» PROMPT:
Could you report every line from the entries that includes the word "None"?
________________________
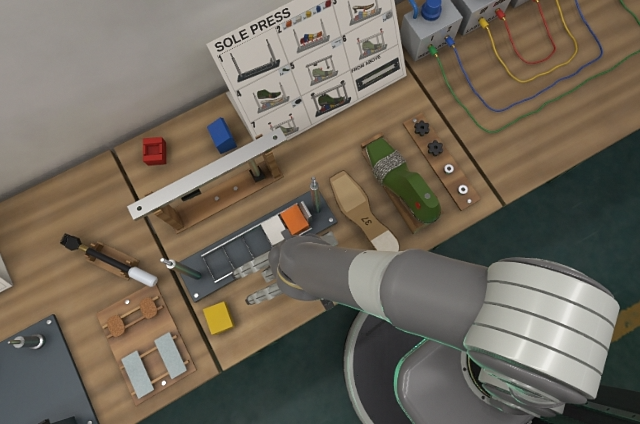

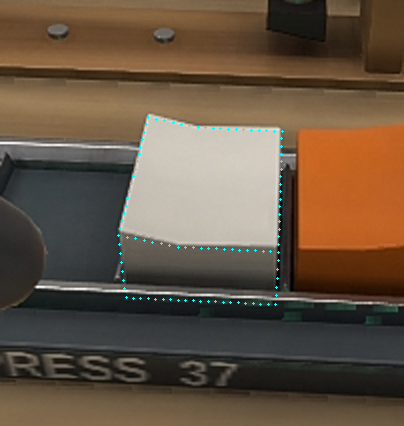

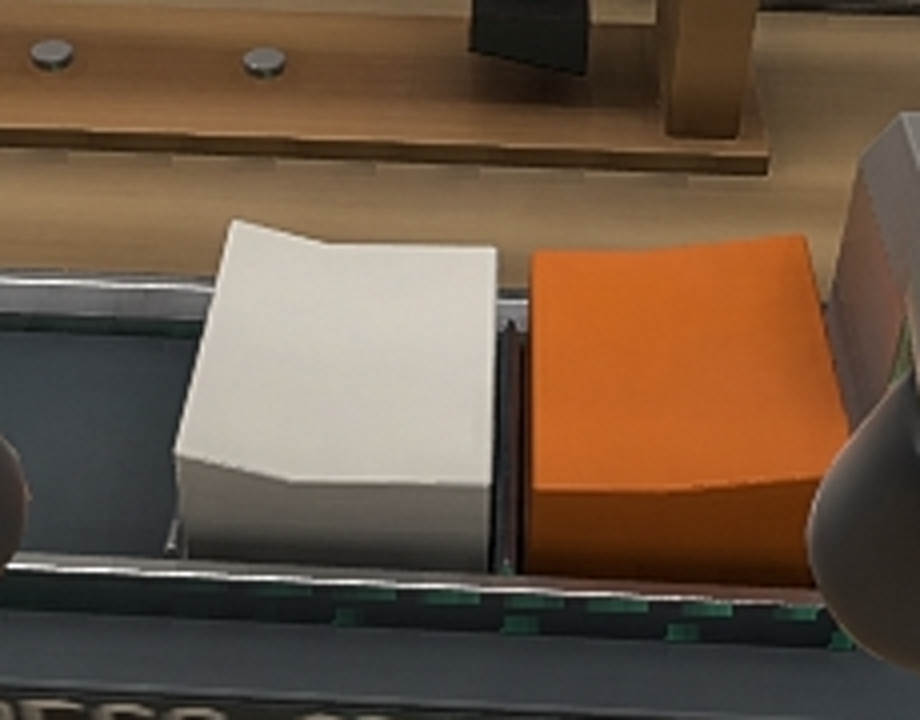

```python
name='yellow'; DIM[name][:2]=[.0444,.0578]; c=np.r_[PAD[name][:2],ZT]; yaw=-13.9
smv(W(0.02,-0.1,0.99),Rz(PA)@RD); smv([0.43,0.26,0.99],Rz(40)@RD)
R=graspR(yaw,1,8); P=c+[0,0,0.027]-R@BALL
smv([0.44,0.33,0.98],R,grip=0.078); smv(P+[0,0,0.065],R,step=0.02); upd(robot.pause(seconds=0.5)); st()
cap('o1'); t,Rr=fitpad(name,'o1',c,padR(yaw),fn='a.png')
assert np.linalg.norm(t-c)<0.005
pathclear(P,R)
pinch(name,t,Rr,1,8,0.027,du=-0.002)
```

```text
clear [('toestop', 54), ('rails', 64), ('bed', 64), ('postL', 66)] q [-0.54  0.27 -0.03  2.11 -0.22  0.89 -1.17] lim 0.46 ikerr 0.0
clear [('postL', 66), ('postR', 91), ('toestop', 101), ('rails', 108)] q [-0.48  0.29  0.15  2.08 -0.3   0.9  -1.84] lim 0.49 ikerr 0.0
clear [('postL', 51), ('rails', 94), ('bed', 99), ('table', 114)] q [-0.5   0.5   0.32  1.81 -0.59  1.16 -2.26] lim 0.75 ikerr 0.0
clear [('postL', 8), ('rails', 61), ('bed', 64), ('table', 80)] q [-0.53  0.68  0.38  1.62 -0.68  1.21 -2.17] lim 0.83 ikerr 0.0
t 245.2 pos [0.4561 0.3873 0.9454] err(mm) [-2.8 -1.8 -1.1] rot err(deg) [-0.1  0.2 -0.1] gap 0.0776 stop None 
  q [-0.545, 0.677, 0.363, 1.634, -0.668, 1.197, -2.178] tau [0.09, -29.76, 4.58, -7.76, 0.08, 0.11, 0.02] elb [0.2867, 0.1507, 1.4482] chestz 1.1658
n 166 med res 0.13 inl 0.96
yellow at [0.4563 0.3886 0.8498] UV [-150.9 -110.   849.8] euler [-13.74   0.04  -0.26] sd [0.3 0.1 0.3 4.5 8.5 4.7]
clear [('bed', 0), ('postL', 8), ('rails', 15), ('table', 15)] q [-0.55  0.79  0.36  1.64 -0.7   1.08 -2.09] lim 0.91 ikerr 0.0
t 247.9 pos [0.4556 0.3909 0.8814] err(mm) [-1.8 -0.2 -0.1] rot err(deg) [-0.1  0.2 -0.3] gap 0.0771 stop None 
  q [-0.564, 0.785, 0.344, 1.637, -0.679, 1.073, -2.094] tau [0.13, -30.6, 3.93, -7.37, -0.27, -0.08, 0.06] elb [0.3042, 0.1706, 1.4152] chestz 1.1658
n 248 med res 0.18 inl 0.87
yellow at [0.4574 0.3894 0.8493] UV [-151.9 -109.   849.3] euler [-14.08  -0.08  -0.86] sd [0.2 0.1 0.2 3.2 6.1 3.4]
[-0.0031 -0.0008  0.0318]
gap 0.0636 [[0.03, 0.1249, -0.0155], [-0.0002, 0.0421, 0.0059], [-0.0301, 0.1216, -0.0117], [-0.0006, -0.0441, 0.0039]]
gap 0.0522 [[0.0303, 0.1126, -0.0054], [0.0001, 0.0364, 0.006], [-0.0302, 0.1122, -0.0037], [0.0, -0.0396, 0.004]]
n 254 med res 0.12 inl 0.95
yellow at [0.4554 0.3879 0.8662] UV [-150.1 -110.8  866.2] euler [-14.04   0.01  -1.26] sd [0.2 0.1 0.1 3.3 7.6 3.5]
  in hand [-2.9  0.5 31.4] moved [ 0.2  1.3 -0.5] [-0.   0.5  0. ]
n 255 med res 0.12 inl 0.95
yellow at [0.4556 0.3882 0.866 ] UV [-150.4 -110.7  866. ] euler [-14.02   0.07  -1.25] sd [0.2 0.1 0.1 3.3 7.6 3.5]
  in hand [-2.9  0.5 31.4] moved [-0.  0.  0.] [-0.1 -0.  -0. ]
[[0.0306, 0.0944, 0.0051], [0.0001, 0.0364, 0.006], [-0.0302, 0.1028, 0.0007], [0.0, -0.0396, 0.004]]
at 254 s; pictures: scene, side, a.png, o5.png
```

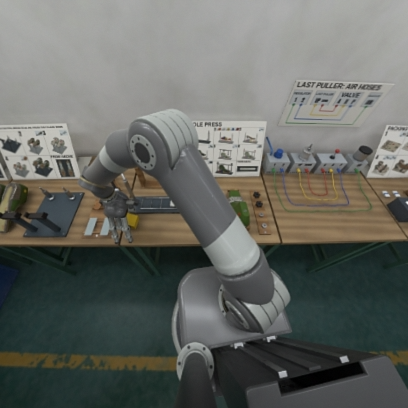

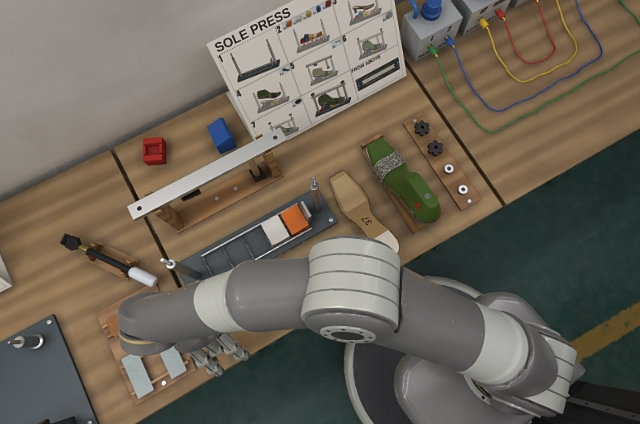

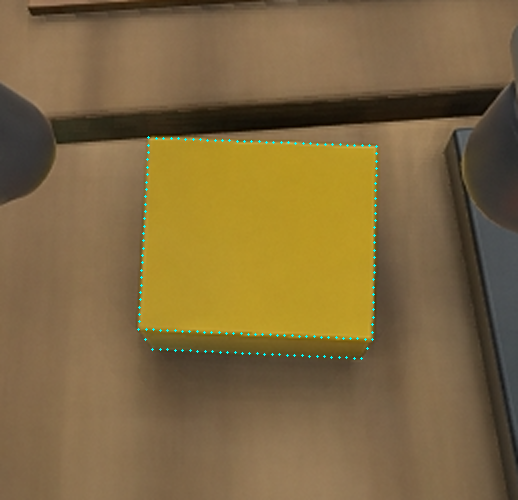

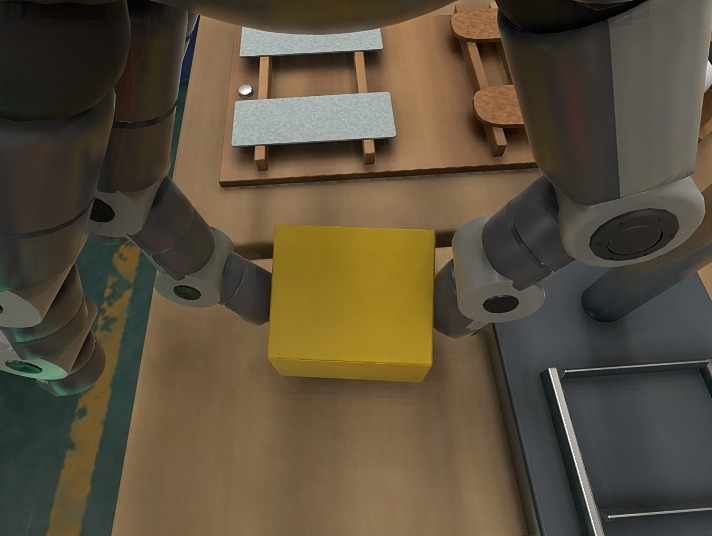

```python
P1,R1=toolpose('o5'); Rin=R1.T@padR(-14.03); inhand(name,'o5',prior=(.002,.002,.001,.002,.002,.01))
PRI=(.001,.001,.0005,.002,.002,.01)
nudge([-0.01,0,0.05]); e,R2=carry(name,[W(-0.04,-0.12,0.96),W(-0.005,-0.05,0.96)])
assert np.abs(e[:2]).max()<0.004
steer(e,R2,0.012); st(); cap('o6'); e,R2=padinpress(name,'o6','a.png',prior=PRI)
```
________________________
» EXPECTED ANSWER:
t 245.2 pos [0.4561 0.3873 0.9454] err(mm) [-2.8 -1.8 -1.1] rot err(deg) [-0.1  0.2 -0.1] gap 0.0776 stop None 
t 247.9 pos [0.4556 0.3909 0.8814] err(mm) [-1.8 -0.2 -0.1] rot err(deg) [-0.1  0.2 -0.3] gap 0.0771 stop None 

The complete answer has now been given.